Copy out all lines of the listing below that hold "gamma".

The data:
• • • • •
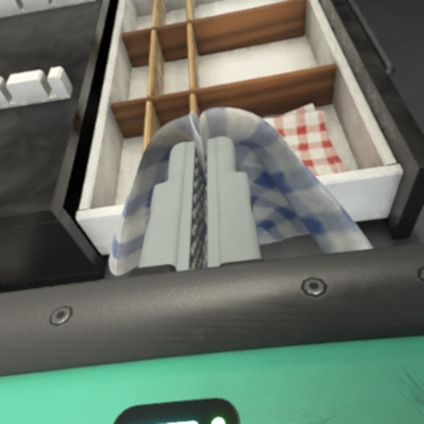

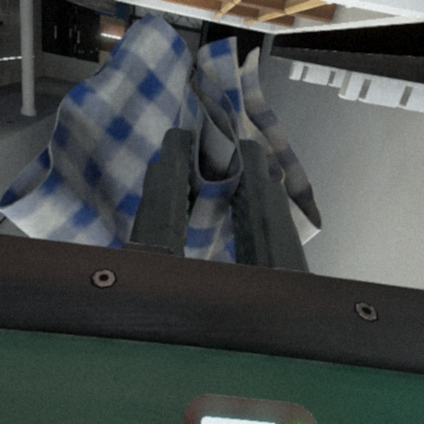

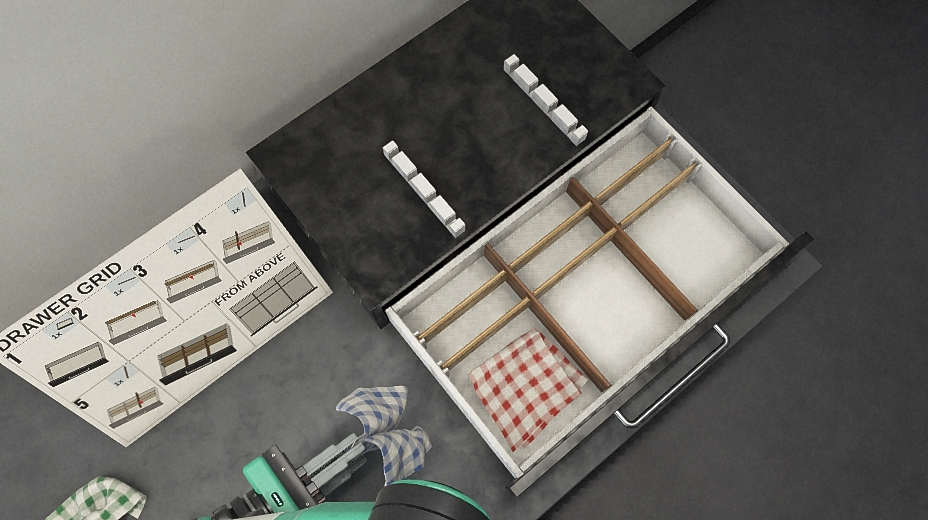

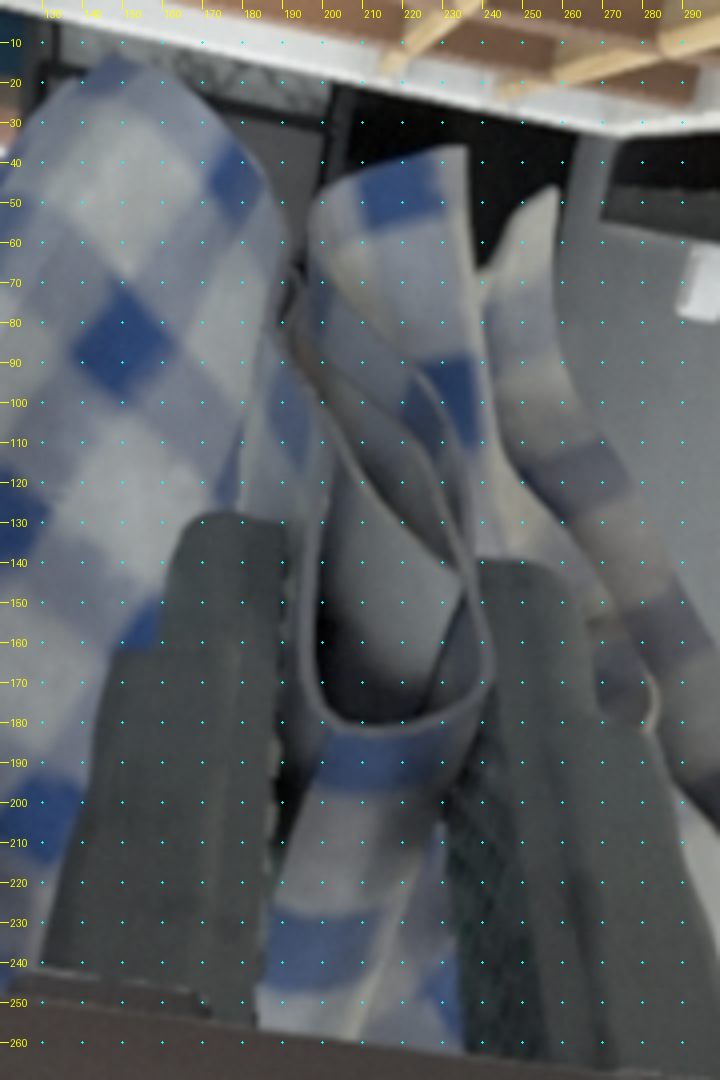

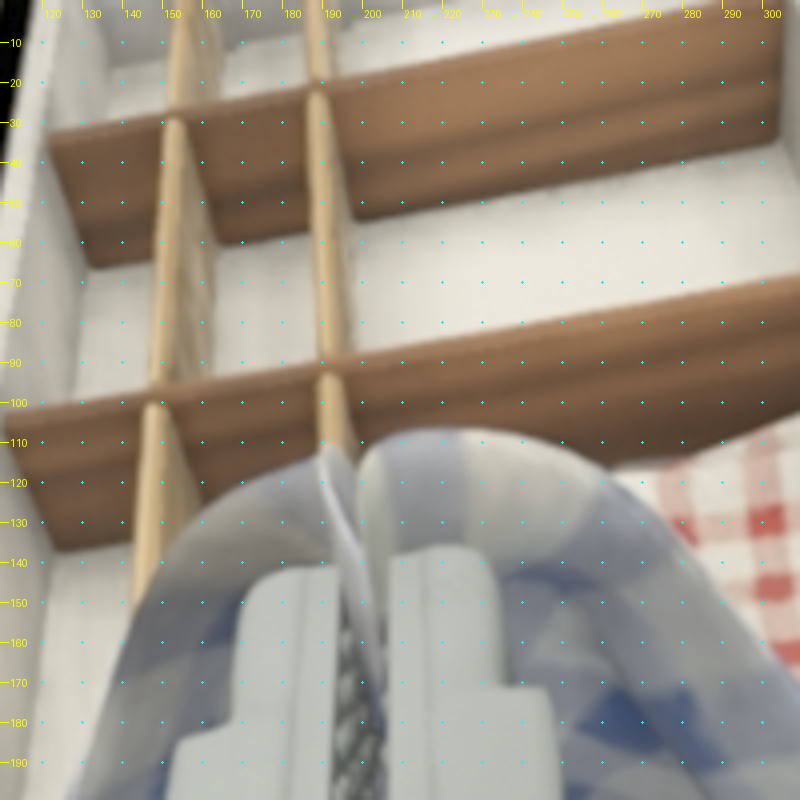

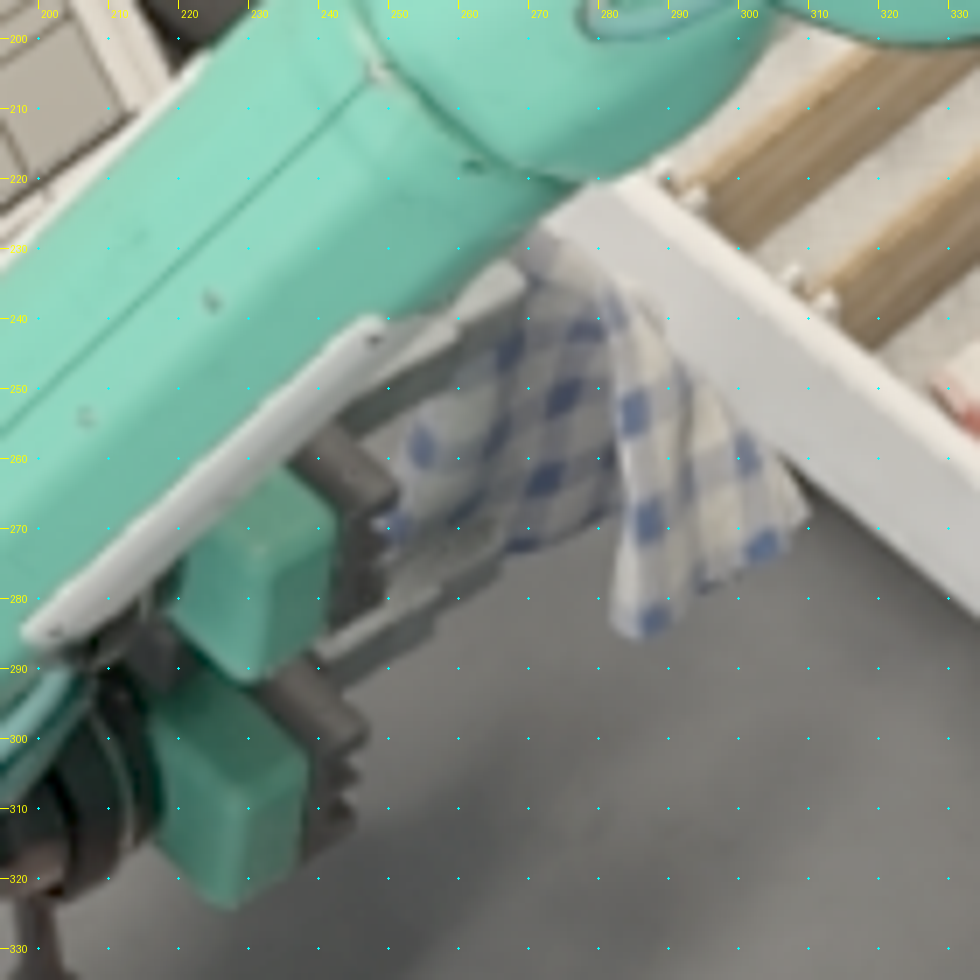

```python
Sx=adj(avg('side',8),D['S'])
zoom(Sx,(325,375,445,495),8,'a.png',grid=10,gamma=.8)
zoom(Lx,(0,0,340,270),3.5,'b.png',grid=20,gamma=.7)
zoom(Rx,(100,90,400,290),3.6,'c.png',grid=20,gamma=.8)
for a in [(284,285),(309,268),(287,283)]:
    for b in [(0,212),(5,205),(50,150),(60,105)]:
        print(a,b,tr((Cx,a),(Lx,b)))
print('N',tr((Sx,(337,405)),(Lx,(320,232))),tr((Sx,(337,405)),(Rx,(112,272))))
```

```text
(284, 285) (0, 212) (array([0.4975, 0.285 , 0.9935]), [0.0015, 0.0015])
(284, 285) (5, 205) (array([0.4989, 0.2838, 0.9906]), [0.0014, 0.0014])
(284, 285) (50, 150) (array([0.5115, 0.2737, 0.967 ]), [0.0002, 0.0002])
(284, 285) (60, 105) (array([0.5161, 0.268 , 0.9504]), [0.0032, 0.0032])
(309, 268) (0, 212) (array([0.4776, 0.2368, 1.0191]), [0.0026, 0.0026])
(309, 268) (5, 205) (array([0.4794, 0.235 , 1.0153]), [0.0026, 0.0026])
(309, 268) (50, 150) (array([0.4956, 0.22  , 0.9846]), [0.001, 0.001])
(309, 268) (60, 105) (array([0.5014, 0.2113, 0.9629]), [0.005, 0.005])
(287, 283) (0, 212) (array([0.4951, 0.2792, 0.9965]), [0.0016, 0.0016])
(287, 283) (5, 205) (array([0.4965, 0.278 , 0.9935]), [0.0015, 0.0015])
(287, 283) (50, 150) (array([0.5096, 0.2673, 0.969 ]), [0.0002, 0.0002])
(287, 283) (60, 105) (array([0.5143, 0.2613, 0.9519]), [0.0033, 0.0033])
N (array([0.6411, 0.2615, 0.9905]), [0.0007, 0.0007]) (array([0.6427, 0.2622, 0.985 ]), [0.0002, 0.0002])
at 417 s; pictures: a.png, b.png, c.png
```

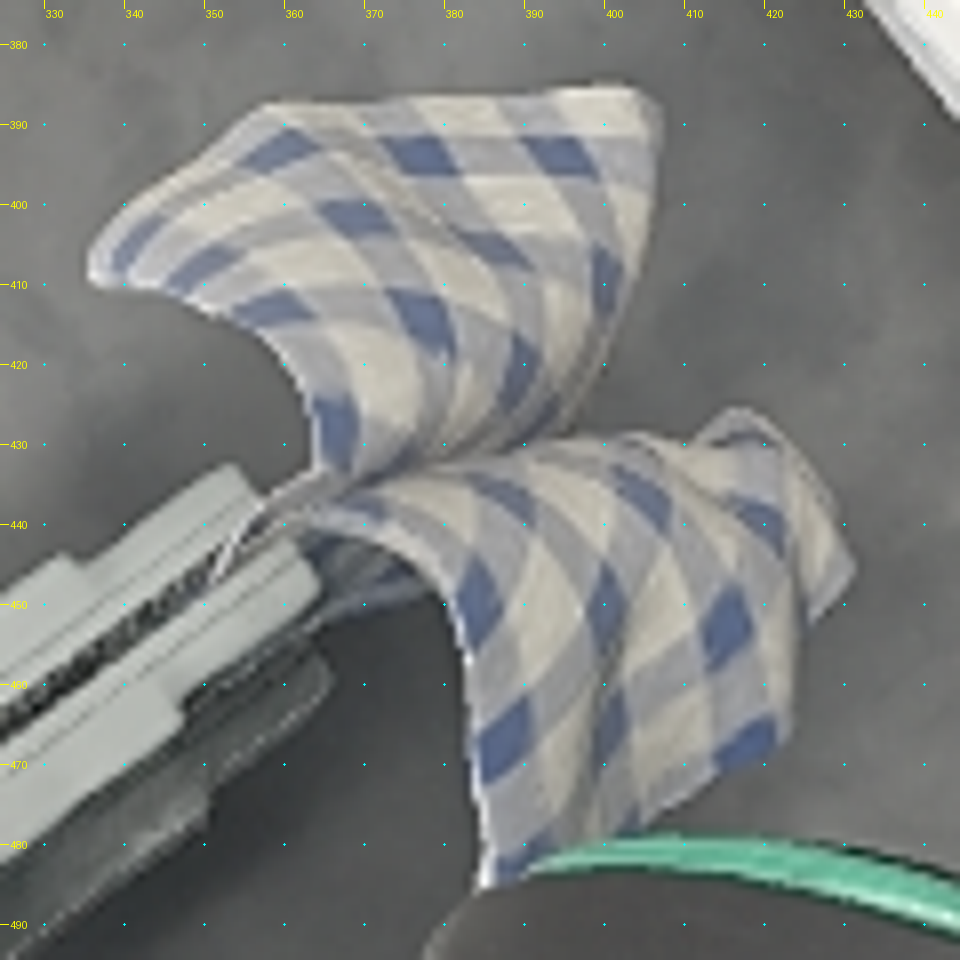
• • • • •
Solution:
zoom(Sx,(325,375,445,495),8,'a.png',grid=10,gamma=.8)
zoom(Lx,(0,0,340,270),3.5,'b.png',grid=20,gamma=.7)
zoom(Rx,(100,90,400,290),3.6,'c.png',grid=20,gamma=.8)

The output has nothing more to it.